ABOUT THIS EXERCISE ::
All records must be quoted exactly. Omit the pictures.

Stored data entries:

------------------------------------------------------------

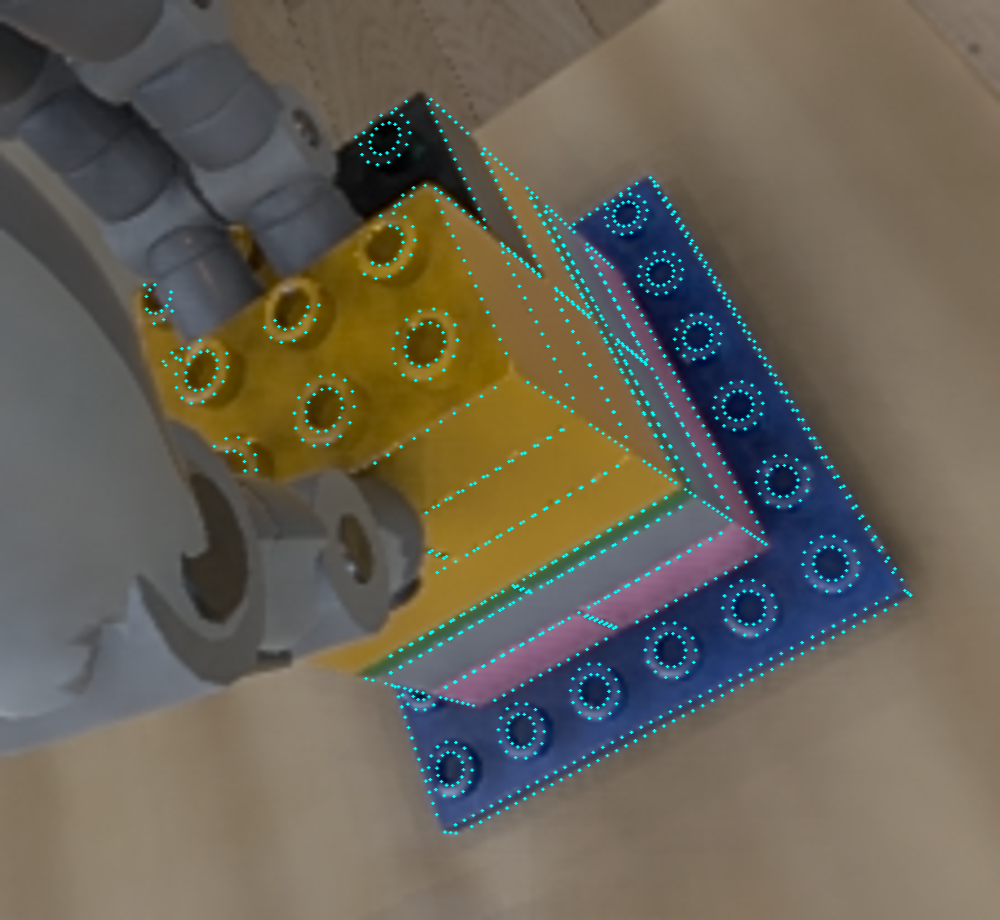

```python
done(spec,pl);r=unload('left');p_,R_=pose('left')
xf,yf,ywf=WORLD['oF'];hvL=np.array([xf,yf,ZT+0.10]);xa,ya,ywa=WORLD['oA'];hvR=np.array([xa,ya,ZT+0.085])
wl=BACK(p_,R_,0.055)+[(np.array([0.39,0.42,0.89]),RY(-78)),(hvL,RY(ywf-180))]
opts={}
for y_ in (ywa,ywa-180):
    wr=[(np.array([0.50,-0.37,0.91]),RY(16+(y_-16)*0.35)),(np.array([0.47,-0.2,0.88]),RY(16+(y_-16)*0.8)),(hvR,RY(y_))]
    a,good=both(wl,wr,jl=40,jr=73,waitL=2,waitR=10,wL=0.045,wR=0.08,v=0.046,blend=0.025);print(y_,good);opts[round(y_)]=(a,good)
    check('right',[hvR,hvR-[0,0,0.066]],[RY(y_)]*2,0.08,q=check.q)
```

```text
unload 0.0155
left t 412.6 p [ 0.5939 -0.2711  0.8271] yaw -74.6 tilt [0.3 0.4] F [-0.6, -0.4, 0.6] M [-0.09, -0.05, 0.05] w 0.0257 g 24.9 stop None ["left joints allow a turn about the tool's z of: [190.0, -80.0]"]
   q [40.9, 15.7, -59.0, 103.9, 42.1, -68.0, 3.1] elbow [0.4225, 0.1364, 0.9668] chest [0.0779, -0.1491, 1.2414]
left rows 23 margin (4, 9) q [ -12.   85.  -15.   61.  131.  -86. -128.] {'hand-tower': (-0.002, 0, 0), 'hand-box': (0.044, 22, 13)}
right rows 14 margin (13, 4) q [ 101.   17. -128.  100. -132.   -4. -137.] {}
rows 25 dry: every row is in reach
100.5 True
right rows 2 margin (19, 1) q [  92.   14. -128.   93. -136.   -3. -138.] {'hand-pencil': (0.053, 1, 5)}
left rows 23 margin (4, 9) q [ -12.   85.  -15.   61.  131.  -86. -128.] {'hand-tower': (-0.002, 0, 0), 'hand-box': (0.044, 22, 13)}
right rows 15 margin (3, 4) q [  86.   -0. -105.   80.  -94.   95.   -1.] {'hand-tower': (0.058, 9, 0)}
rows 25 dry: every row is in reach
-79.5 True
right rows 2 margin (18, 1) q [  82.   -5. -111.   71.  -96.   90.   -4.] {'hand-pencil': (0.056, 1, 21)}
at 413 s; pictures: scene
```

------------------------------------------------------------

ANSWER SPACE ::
```python
done(spec,pl);r=unload('left');p_,R_=pose('left')
xf,yf,ywf=WORLD['oF'];hvL=np.array([xf,yf,ZT+0.10]);xa,ya,ywa=WORLD['oA'];hvR=np.array([xa,ya,ZT+0.085])
wl=BACK(p_,R_,0.055)+[(np.array([0.39,0.42,0.89]),RY(-78)),(hvL,RY(ywf-180))]
opts={}
for y_ in (ywa,ywa-180):
    wr=[(np.array([0.50,-0.37,0.91]),RY(16+(y_-16)*0.35)),(np.array([0.47,-0.2,0.88]),RY(16+(y_-16)*0.8)),(hvR,RY(y_))]
    a,good=both(wl,wr,jl=40,jr=73,waitL=2,waitR=10,wL=0.045,wR=0.08,v=0.046,blend=0.025);print(y_,good);opts[round(y_)]=(a,good)
    check('right',[hvR,hvR-[0,0,0.066]],[RY(y_)]*2,0.08,q=check.q)
```

```text
unload 0.0155
left t 412.6 p [ 0.5939 -0.2711  0.8271] yaw -74.6 tilt [0.3 0.4] F [-0.6, -0.4, 0.6] M [-0.09, -0.05, 0.05] w 0.0257 g 24.9 stop None ["left joints allow a turn about the tool's z of: [190.0, -80.0]"]
   q [40.9, 15.7, -59.0, 103.9, 42.1, -68.0, 3.1] elbow [0.4225, 0.1364, 0.9668] chest [0.0779, -0.1491, 1.2414]
left rows 23 margin (4, 9) q [ -12.   85.  -15.   61.  131.  -86. -128.] {'hand-tower': (-0.002, 0, 0), 'hand-box': (0.044, 22, 13)}
right rows 14 margin (13, 4) q [ 101.   17. -128.  100. -132.   -4. -137.] {}
rows 25 dry: every row is in reach
100.5 True
right rows 2 margin (19, 1) q [  92.   14. -128.   93. -136.   -3. -138.] {'hand-pencil': (0.053, 1, 5)}
left rows 23 margin (4, 9) q [ -12.   85.  -15.   61.  131.  -86. -128.] {'hand-tower': (-0.002, 0, 0), 'hand-box': (0.044, 22, 13)}
right rows 15 margin (3, 4) q [  86.   -0. -105.   80.  -94.   95.   -1.] {'hand-tower': (0.058, 9, 0)}
rows 25 dry: every row is in reach
-79.5 True
right rows 2 margin (18, 1) q [  82.   -5. -111.   71.  -96.   90.   -4.] {'hand-pencil': (0.056, 1, 21)}
at 413 s; pictures: scene
```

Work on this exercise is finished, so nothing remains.